O projeto nasceu depois do longa-metragem Favela Gay (2014), também de autoria de Felha, e concentrado exclusivamente nas periferias do Rio de Janeiro. O Papo de Cinema conversou com o diretor sobre a série:
Considera este projeto como uma extensão do seu longa-metragem?

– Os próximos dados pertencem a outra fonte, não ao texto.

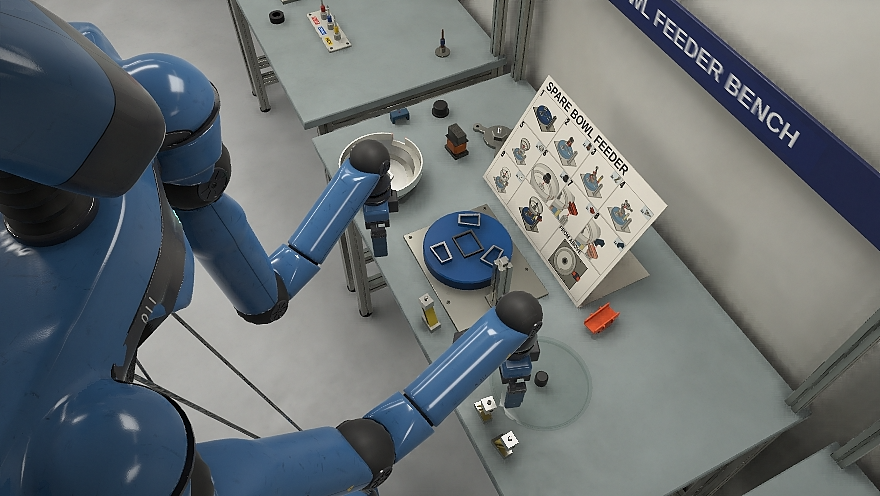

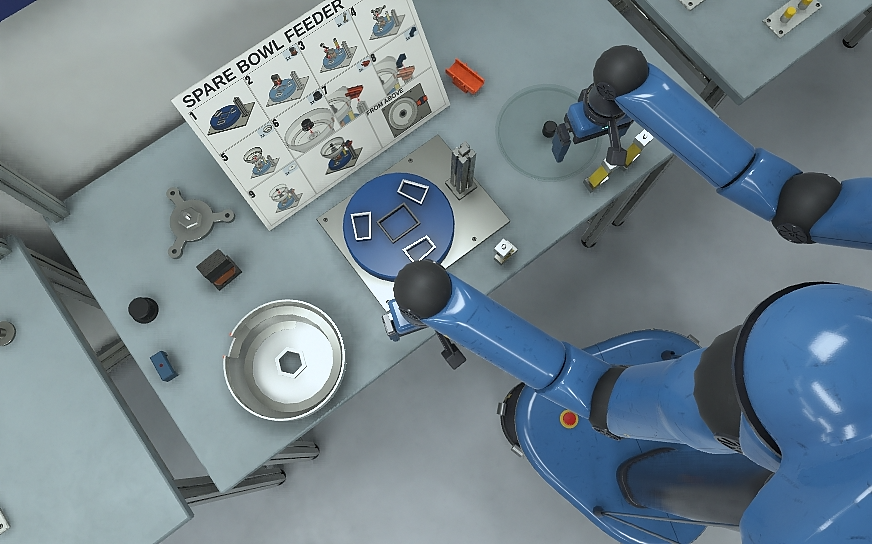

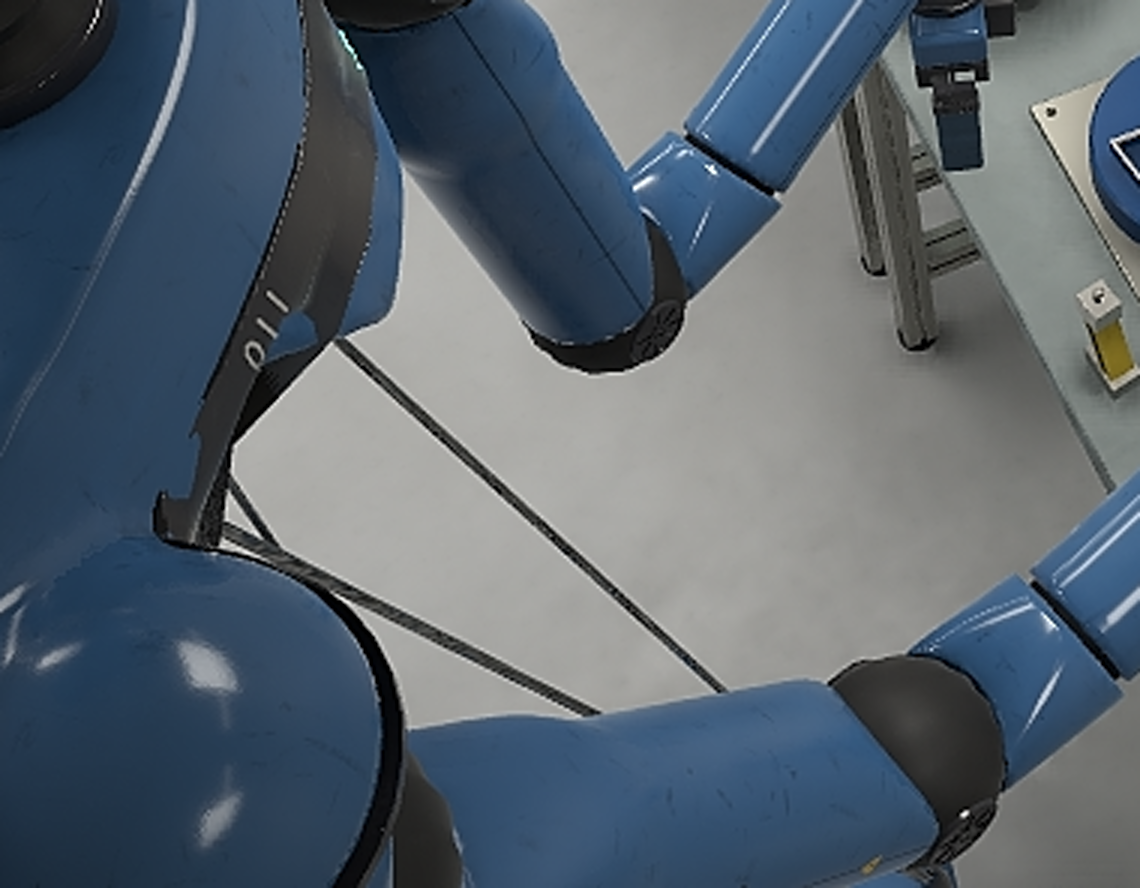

Sim, totalmente. É uma extensão do documentário. Naquele momento, graças à repercussão e ao impacto positivo durante o lançamento, começamos a ter várias discussões sobre o alcance do filme. Vimos que era necessário ter um produto daquele que abrangesse o Brasil inteiro. A gente pensava: “Seria bom ter o Favela Gay 2”. Havia ideias de expandir o conceito para o que seria o Favela Gay 2, 3, 4, 5… A partir disso, conseguimos viabilizar a série com dez episódios, na intenção de abordar o país inteiro.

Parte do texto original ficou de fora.